What is the best asset allocation?
Global equities have partially recovered their early February losses and market volatility measures have fallen, though still at levels higher than last year. There is a constructive view on global equities as the economic backdrop remains strong and expect global inflation to pick up only gradually. This should allow central banks to normalize monetary policy at a measured pace. The ECB has dropped its pledge to increase its asset-purchase program in “size and/or duration” if needed, and it is expected to taper the program in the fourth quarter of this year.
It made sense to remain overweight global stocks versus euro high yield and high grade bonds. As we enter a phase in the business cycle where volatility tends to increase, it could be right to protect part of your pro-risk exposure through equity put options. An escalation in trade tensions remains a risk, but the base case is for a combination of targeted tariffs and bilateral negotiations, with no significant economic impact.
US companies, which make up about half of the global stock market, are benefiting from tax relief and a new fiscal spending package. By price-to-earnings ratio, the global stock valuation is slightly below long-term average. Analysts remain overweight Eurozone versus UK stocks. Given their cyclical sector composition and high operational leverage, Eurozone companies are well placed to benefit from robust global demand, while UK firms should lag other regions in terms of earnings growth.

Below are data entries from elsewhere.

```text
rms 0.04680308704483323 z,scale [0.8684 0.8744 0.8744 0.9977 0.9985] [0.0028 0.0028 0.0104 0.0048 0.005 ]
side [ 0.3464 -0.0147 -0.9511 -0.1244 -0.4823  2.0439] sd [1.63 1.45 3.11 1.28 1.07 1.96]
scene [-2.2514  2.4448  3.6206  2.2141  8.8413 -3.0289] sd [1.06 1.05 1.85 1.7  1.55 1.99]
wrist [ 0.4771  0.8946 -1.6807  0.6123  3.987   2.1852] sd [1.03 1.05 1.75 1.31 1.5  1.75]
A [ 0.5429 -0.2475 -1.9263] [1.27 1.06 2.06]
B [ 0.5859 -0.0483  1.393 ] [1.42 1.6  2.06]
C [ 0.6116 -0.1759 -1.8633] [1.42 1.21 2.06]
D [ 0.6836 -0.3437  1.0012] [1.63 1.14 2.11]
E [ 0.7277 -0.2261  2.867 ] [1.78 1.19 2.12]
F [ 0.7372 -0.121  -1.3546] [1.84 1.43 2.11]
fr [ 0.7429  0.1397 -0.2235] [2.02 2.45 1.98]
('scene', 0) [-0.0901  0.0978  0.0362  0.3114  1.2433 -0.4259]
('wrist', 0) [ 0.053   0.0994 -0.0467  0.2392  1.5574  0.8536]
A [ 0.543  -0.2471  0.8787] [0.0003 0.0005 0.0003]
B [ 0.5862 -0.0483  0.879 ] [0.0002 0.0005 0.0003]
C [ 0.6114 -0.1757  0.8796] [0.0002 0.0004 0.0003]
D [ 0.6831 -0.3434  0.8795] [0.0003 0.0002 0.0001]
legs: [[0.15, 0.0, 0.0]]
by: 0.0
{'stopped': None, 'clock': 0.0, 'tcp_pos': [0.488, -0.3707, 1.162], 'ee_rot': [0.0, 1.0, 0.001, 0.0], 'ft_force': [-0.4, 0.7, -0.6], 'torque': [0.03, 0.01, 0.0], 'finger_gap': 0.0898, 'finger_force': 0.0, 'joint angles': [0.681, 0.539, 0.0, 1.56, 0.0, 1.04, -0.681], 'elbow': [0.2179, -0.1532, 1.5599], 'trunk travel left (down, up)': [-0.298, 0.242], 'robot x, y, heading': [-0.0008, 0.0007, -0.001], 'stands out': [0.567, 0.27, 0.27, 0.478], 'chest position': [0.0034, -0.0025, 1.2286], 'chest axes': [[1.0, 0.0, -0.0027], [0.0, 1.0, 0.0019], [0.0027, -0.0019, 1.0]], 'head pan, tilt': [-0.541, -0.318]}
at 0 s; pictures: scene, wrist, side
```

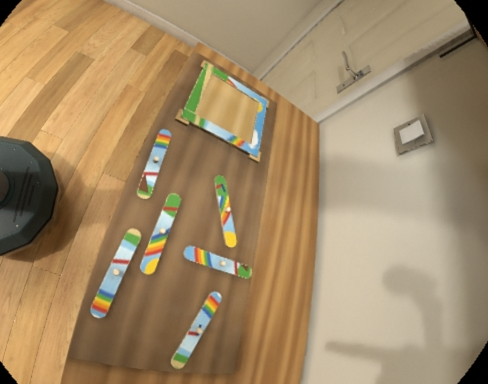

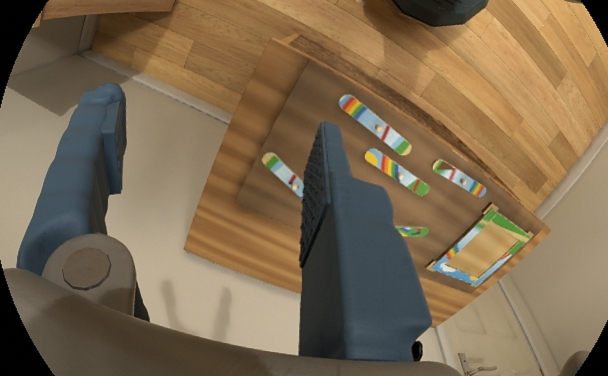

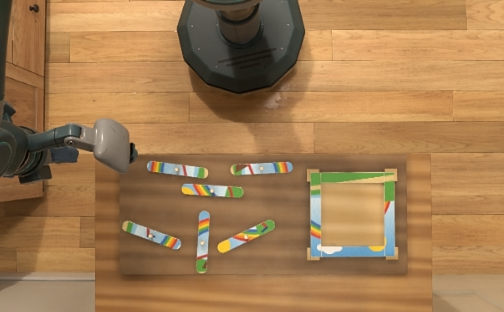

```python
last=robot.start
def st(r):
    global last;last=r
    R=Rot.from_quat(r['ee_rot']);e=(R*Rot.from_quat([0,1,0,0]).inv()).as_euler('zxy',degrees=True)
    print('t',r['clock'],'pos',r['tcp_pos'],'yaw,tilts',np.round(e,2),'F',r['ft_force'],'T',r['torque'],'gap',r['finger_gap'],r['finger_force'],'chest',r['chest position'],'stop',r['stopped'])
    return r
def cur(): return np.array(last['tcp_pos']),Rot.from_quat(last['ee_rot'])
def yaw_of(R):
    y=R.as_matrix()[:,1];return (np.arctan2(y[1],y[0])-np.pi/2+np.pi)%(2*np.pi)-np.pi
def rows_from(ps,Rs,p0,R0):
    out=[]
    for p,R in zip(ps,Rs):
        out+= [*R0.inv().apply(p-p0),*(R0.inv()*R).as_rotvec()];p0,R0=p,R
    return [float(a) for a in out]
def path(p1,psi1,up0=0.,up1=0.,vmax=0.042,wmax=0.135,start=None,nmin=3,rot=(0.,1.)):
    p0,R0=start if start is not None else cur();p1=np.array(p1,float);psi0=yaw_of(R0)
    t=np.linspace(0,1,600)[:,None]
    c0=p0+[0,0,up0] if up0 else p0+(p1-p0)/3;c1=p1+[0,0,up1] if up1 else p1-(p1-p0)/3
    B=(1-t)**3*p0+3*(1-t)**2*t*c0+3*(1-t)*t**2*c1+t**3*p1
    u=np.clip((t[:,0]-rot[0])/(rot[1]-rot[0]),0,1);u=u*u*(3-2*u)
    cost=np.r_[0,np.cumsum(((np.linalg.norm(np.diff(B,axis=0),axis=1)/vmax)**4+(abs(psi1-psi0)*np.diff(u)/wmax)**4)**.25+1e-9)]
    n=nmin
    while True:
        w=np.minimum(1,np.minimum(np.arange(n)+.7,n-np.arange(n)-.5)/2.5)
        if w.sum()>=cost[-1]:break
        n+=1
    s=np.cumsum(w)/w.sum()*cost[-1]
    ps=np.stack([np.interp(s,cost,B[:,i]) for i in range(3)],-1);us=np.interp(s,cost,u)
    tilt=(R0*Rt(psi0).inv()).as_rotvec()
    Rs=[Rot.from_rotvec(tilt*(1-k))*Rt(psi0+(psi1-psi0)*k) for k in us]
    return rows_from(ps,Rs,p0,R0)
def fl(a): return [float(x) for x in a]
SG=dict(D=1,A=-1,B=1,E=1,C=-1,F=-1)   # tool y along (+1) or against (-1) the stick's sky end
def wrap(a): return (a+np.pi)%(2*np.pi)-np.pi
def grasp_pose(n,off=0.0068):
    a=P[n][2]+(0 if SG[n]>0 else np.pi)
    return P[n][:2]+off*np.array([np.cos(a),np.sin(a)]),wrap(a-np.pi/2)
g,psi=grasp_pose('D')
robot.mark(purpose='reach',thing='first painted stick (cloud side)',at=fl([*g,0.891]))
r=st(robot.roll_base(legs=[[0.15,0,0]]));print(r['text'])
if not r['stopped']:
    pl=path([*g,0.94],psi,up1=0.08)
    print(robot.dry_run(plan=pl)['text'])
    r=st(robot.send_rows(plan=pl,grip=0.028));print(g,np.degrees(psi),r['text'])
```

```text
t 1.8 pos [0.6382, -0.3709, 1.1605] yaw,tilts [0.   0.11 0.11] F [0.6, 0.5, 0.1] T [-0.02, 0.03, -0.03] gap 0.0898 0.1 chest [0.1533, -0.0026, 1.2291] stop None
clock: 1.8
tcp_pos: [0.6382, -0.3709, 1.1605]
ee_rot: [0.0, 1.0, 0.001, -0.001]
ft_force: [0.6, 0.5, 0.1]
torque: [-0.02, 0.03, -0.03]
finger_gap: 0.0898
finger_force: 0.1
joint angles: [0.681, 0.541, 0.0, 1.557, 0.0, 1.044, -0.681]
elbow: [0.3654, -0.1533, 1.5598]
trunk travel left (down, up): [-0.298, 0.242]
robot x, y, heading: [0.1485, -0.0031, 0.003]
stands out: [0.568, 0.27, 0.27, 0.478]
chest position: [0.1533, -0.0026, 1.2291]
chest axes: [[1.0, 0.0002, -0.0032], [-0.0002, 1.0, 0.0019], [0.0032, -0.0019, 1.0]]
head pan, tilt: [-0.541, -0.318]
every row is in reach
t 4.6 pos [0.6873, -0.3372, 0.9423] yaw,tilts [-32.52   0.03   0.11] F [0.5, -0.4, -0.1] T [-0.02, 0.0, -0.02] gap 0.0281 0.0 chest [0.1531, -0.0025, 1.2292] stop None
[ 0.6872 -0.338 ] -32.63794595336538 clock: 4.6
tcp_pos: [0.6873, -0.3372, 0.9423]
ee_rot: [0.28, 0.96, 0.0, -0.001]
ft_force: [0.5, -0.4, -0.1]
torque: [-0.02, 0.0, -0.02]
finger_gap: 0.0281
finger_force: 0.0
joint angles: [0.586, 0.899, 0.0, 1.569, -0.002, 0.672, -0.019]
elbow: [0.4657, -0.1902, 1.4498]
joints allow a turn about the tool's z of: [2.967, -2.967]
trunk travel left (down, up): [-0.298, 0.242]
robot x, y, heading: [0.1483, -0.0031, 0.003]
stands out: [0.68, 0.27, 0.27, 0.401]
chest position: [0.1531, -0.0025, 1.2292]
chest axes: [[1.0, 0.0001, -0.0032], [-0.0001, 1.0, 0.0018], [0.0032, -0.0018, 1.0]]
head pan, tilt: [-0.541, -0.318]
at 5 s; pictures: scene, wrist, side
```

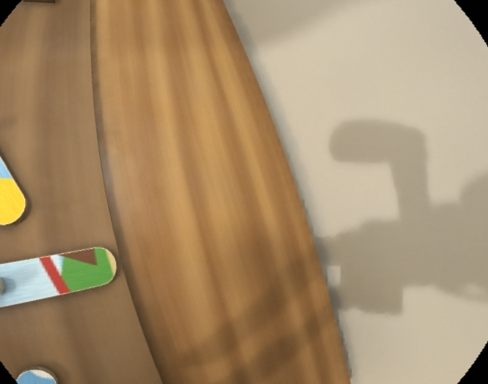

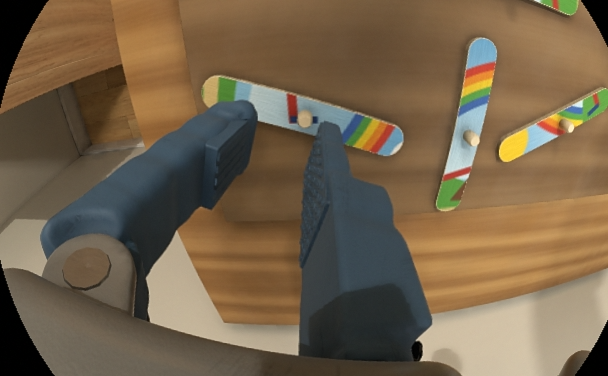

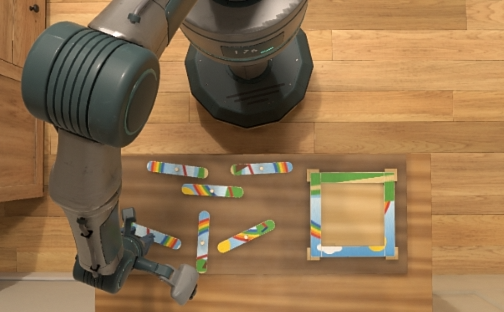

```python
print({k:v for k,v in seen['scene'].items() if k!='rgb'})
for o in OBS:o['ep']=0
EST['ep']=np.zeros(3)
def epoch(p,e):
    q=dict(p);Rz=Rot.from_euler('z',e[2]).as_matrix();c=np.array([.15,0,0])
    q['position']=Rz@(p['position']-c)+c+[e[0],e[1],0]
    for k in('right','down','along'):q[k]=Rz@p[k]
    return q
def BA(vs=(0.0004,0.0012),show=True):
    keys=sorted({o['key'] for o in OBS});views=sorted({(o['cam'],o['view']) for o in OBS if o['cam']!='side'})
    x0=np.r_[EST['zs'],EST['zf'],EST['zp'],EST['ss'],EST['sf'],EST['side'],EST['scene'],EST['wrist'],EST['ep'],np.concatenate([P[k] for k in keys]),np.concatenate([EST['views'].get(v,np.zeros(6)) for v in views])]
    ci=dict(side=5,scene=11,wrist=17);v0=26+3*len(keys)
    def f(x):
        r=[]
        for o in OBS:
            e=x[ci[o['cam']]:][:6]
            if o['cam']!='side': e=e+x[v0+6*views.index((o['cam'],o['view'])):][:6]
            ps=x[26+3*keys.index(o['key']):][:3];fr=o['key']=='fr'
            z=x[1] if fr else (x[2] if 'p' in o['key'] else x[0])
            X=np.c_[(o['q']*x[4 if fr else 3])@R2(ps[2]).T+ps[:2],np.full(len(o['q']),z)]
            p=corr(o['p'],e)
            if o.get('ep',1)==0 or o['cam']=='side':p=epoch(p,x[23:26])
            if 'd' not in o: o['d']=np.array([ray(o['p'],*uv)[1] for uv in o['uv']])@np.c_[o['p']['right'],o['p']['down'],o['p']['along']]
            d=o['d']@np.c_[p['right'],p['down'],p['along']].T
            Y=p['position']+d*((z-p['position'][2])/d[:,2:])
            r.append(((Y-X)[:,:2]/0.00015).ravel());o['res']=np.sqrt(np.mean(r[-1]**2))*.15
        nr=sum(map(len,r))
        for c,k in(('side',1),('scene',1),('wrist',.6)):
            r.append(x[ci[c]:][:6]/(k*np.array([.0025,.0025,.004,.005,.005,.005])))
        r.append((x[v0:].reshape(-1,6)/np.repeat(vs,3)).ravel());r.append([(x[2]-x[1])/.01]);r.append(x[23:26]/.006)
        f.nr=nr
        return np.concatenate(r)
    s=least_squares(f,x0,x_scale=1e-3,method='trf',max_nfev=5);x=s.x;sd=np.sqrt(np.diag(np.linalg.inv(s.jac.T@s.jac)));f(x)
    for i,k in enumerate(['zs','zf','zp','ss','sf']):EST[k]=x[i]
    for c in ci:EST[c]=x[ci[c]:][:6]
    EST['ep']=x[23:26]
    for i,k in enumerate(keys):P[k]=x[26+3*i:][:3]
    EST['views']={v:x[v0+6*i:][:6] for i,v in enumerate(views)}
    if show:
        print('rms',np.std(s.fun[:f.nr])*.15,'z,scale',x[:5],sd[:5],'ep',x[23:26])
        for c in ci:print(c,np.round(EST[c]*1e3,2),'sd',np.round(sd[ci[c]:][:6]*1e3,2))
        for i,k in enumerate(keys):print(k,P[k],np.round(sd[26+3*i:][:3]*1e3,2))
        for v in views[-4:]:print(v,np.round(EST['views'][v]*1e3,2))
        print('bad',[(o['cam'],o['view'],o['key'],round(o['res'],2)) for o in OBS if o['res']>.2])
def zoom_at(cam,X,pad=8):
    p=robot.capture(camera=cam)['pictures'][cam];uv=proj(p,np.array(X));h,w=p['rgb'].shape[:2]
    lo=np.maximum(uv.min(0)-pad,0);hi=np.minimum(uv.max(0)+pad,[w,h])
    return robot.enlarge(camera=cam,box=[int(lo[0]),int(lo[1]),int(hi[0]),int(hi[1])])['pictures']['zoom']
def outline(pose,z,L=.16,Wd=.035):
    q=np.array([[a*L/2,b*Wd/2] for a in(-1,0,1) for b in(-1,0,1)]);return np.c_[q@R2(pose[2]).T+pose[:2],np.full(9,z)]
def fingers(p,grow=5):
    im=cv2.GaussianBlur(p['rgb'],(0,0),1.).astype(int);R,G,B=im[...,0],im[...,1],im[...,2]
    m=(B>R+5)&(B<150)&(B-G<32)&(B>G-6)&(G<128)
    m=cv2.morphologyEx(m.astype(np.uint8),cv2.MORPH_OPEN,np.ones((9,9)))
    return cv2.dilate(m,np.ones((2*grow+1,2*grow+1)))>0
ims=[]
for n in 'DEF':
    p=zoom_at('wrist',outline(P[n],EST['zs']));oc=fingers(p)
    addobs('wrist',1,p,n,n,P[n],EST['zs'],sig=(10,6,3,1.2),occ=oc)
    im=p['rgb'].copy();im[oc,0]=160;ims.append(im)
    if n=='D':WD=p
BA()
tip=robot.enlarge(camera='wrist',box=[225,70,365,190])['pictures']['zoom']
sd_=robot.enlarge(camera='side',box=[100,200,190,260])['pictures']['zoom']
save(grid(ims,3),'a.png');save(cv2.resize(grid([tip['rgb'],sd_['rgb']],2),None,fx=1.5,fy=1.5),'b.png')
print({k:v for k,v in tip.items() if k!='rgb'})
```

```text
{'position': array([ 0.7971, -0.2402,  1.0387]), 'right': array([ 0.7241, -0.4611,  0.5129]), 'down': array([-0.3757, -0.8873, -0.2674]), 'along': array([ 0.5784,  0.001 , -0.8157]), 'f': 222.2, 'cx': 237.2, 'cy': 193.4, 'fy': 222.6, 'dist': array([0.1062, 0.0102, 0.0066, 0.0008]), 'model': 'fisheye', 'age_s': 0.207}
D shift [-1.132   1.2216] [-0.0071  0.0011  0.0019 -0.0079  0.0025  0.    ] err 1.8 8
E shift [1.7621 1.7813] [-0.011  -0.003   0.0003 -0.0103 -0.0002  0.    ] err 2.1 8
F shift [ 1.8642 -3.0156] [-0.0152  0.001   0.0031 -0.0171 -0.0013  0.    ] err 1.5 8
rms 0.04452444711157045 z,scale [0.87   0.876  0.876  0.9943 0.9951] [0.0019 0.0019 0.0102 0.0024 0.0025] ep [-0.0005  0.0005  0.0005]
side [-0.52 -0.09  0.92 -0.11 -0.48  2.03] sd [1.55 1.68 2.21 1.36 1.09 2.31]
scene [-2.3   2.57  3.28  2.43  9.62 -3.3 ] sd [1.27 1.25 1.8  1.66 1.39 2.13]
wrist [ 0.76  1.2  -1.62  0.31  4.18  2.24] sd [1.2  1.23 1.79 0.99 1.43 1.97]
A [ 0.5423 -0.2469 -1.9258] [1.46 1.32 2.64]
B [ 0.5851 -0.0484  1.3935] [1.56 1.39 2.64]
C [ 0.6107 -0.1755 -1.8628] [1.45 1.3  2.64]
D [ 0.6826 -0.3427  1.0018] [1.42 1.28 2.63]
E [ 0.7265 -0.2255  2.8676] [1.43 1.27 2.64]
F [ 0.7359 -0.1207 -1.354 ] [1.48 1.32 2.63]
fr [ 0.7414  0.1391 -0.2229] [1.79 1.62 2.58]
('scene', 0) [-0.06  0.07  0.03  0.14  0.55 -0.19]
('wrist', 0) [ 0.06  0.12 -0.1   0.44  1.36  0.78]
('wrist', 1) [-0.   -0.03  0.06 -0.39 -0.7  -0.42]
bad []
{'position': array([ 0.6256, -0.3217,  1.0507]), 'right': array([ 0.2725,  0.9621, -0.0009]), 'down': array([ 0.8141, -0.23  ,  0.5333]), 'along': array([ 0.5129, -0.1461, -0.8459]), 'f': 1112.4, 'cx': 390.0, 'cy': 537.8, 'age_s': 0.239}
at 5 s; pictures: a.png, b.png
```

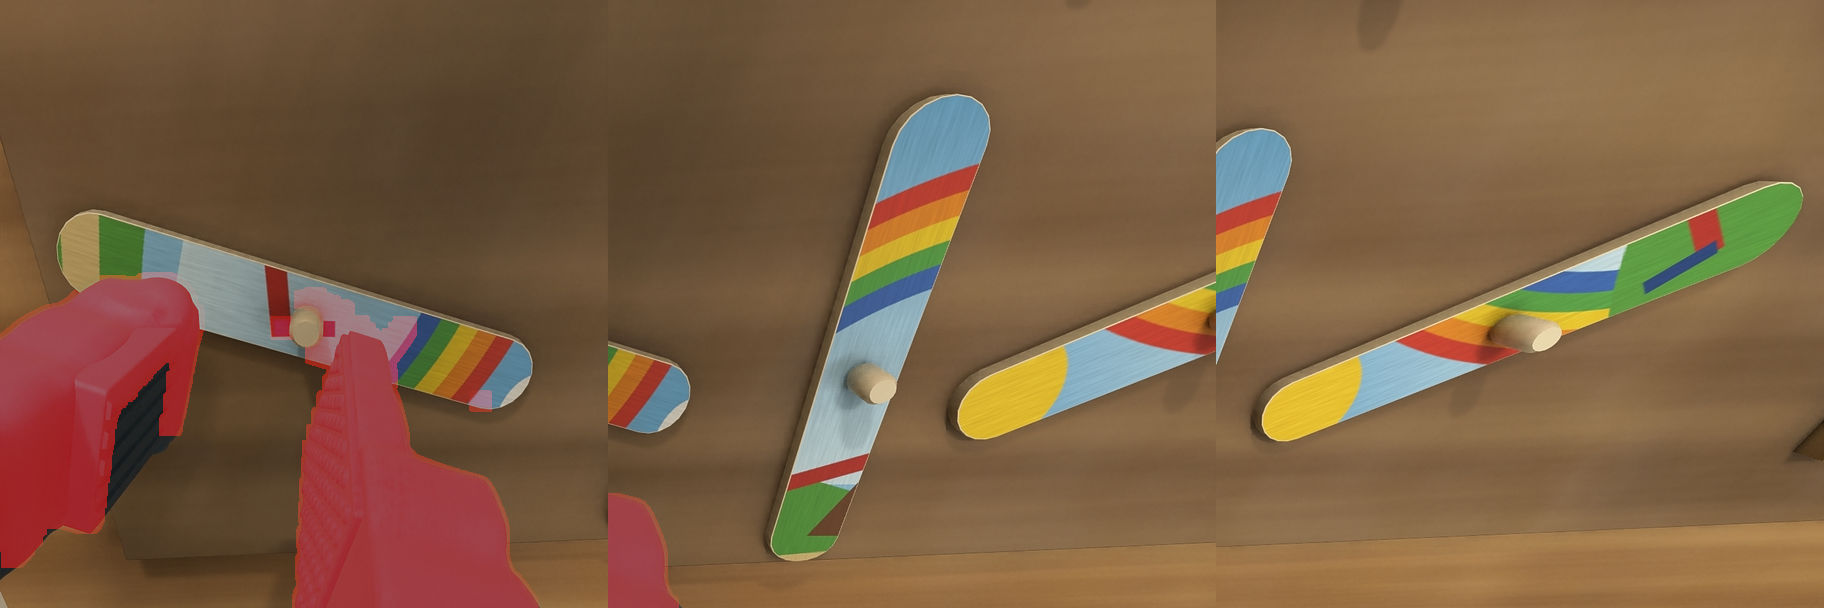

Experts are also overweight emerging market (EM) versus Australian stocks. Like their Eurozone peers, EM companies should benefit from the strong global growth given their operational leverage, while the expected weakness in the US dollar should enhance their stock performance in USD terms. Investors who don’t own Australian stocks should underweight UK stocks. Trade disruptions would hit export-oriented Eurozone and EM companies.Analysts are overweight EM sovereign bonds in USD against high-grade bonds. We expect EM sovereign spreads to tighten amid improving fundamentals, stable commodity prices and a benign external backdrop. Also, their current yield pick-up of 2.6% in USD is attractive. Euro high yield bonds remain expensive and we continue to underweight these assets versus global equities. Analysts are overweight 10-year US Treasury bonds against USD cash, a position that should benefit from the attractive carry. By contrast, analysts are underweight 10-year Japanese government bonds against JPY cash. The Bank of Japan is likely to raise the target of its yield-curve control later this year, while an interest rate cut looks unlikely.Analysts are reducing our long CAD versus USD position, given the near-term headwinds of market volatility and trade-related uncertainty. In general, FX positions should benefit from a solid global economy that convinces investors to let go of safe-haven currencies. In addition, analysts are long EUR versus short USD, long GBP versus short CHF, long JPY versus short NZD, and overweight a diversified basket of EM currencies. The Eurozone runs a large trade surplus, at 4% of GDP, while the US has sizable trade and budget deficits, which should support the EURUSD exchange rate. Long GBP versus short CHF position should benefit from lower Brexit uncertainty, while the Bank of England is likely to hike rates at least once this year.